A slightly different version of this problem would be that the visitors viewed an entire side of town, the stereotypically "black" side, as one vast undifferentiated expanse of The Ghetto, and could not process that the "black" portion of a city actually has all kinds of neighborhoods, good, bad, and in-between. One way or another, the outsiders' refusal to accept what they were seeing as real is about a refusal to accept complexity. It's refusal to accept the variety that messes with easy simplifications. The "black side of town" is no more one single place than a city or a neighborhood is one place: they contain multitudes.

My other neighborhood, in the city where I own a home with my spouse, is also probably misunderstood by some outsiders. That neighborhood too is economically and ethnically mixed, and also viewed as the scary desperate city by surbanites with Urban Derangement Syndrome. Our house was built in the 1920s, and has no room for a huge lawn or huge attached garage. And it's only a few blocks from a high school with a large proportion of African-American students. ZOMG! Black teenagers! It are an urban jungle! Every night, my spouse and I lock our vintage leaded-glass windows and huddle by the working fireplace in terror.

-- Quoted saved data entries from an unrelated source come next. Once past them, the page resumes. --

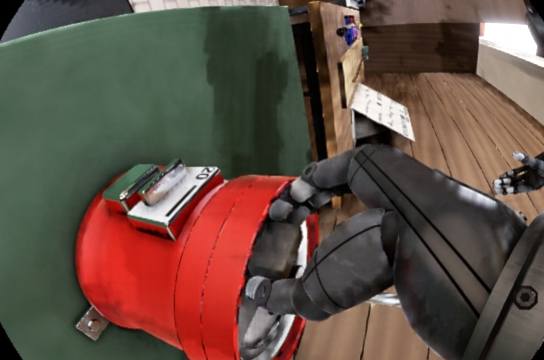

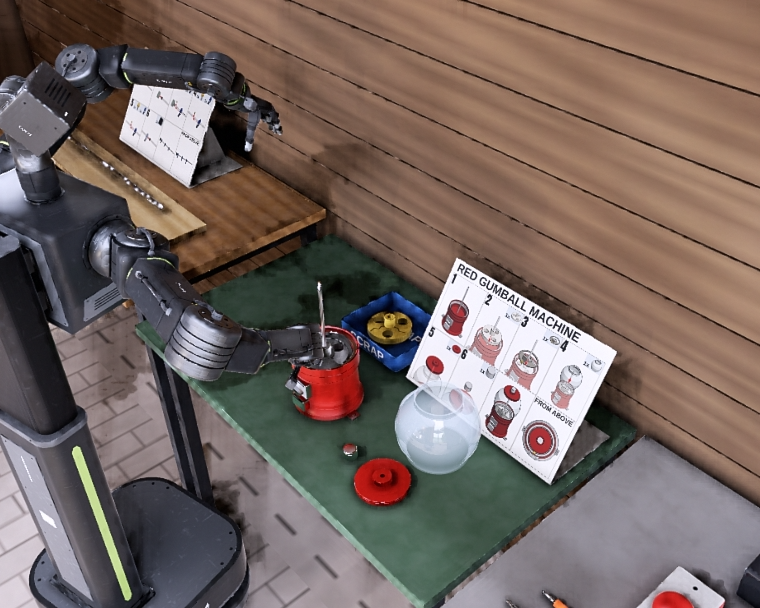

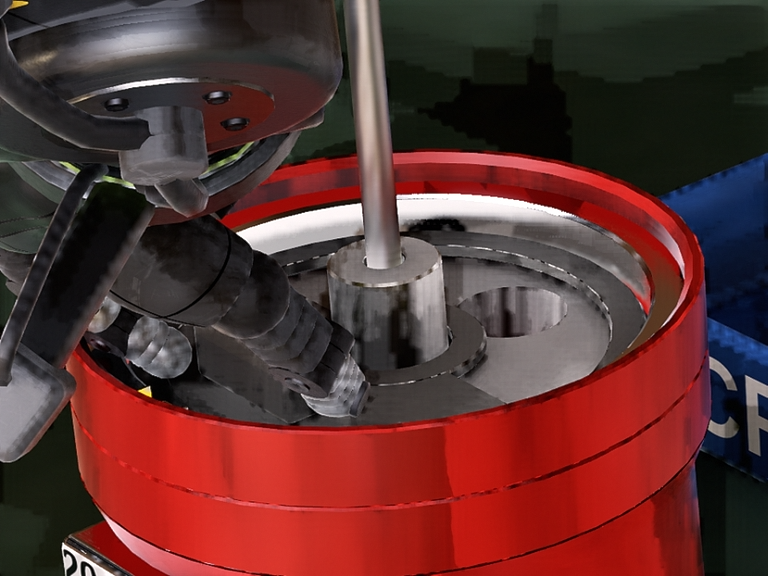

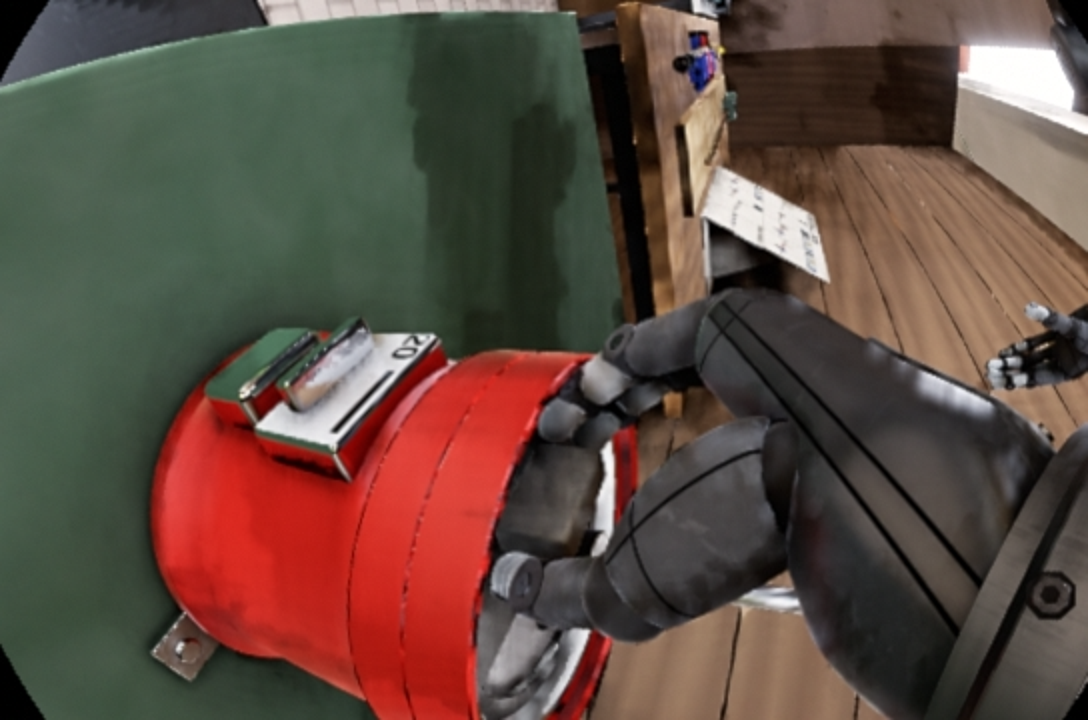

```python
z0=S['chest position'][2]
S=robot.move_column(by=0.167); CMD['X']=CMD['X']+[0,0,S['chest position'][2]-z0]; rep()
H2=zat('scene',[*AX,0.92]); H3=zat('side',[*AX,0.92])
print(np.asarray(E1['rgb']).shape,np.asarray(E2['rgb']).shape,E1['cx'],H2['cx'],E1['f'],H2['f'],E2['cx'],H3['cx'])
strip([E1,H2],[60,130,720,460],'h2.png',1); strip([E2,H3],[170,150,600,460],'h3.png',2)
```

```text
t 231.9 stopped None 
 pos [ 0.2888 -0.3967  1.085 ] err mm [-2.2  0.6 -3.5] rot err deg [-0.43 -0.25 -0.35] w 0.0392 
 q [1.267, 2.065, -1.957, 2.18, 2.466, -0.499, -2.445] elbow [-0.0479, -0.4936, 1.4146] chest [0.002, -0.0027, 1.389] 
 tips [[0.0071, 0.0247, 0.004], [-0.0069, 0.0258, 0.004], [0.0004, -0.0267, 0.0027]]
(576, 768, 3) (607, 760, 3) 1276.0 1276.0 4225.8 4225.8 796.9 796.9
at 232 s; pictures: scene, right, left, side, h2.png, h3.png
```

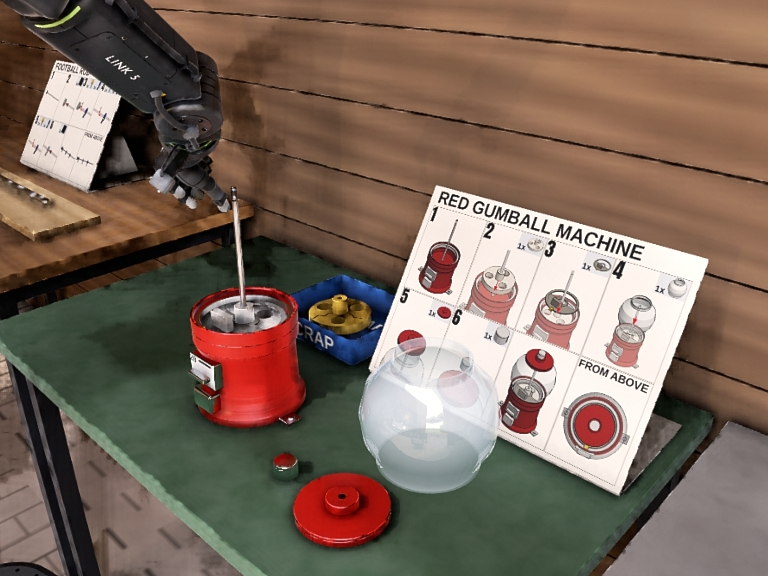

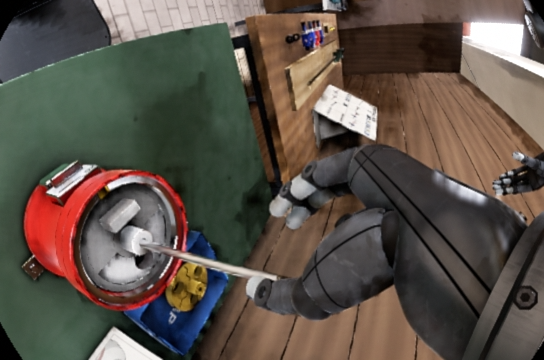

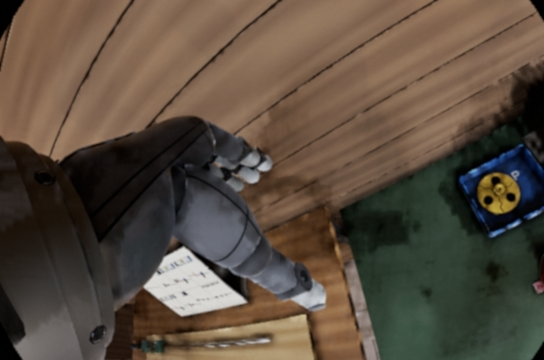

Neither neighborhood is an exclusive bougie enclave. They have petty crime; you need to lock your doors, you shouldn't leave valuables in the car, and you shouldn't believe that everyone buttonholing you on the street is telling you their real story. When I first moved in to my old apartment my morning newspaper would get stolen in the morning. In other words, they are neighborhoods in cities, where you should take basic sensible precautions and generally not be an idiot. Does that make them "high crime" neighborhoods? Depends on how you're counting. Are they "dangerous" neighborhoods, where random pedestrians will be waylaid by a bunch of extras from The Wire? No. The scary thugs only live in the secret slum apartments hidden inside nice buildings. They never come out.

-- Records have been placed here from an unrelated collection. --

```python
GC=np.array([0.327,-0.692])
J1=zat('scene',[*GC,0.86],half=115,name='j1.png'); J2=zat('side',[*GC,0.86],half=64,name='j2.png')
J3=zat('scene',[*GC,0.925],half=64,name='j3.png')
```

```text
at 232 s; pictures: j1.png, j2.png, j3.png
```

The thing about a city is that no neighborhood is very far from a different neighborhood; a good city doesn't sprawl. A city that does is a collection of suburbs on steroids. That boulevard of brick pre-war apartment buildings is only a block or two in one direction from a street full of blue-collar single-family homes. Half a mile in another direction is a shady street lined with what I can only call minor mansions. One nearby street is a depressed and dispiriting commercial strip. Another nearby street is filled with antiques dealers. Half a mile's run in yet another direction takes you to a park filled with live deer. It's a neighborhood. It neighbors other things. That's the point.

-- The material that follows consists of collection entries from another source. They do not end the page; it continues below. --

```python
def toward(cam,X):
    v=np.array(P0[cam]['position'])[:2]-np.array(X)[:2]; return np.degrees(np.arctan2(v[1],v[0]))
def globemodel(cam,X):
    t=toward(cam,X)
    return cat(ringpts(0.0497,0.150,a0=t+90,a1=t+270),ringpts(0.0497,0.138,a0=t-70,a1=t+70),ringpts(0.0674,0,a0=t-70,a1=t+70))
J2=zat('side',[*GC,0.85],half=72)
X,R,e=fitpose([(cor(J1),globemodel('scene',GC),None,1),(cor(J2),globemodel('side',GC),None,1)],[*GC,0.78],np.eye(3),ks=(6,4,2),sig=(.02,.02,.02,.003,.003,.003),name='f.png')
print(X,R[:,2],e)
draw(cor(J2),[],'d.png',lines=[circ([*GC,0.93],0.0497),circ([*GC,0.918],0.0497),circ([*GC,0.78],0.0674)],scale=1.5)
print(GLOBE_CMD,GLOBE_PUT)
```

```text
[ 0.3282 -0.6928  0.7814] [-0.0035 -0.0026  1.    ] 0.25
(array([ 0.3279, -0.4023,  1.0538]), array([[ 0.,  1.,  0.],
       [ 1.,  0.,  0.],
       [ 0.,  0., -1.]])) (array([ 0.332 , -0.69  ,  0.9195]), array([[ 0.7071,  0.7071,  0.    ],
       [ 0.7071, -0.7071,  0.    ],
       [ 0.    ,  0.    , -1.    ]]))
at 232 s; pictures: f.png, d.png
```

I left that neighborhood, but I didn't "escape" it. In fact, on the morning that I passed the guy explaining how all the apartments were actually dumps, I was in the neighborhood because I was moving back. My spouse has taken a year's leave from her job, so I gave up the bachelor pad near my office and moved with her back to another big pre-war apartment in another of those handsome buildings that the guy considered dumps in disguise. (Meanwhile, we rented the house in our other urban neighborhood to a group of classical musicians. Mostly string section. You know: animals.) So my old neighborhood is also my new neighborhood, at least for a year. And if the apartments in the neighborhood are secretly dumpy, well, I just rented another. Its dumpiness is still secret.

After I passed those confident visitors I went to the farmer's market and then back to my new apartment where my wife and my unpacked boxes were waiting. Then I stood at the counter in my newly-renovated kitchen and ate an organic peach. Just another day in the hood.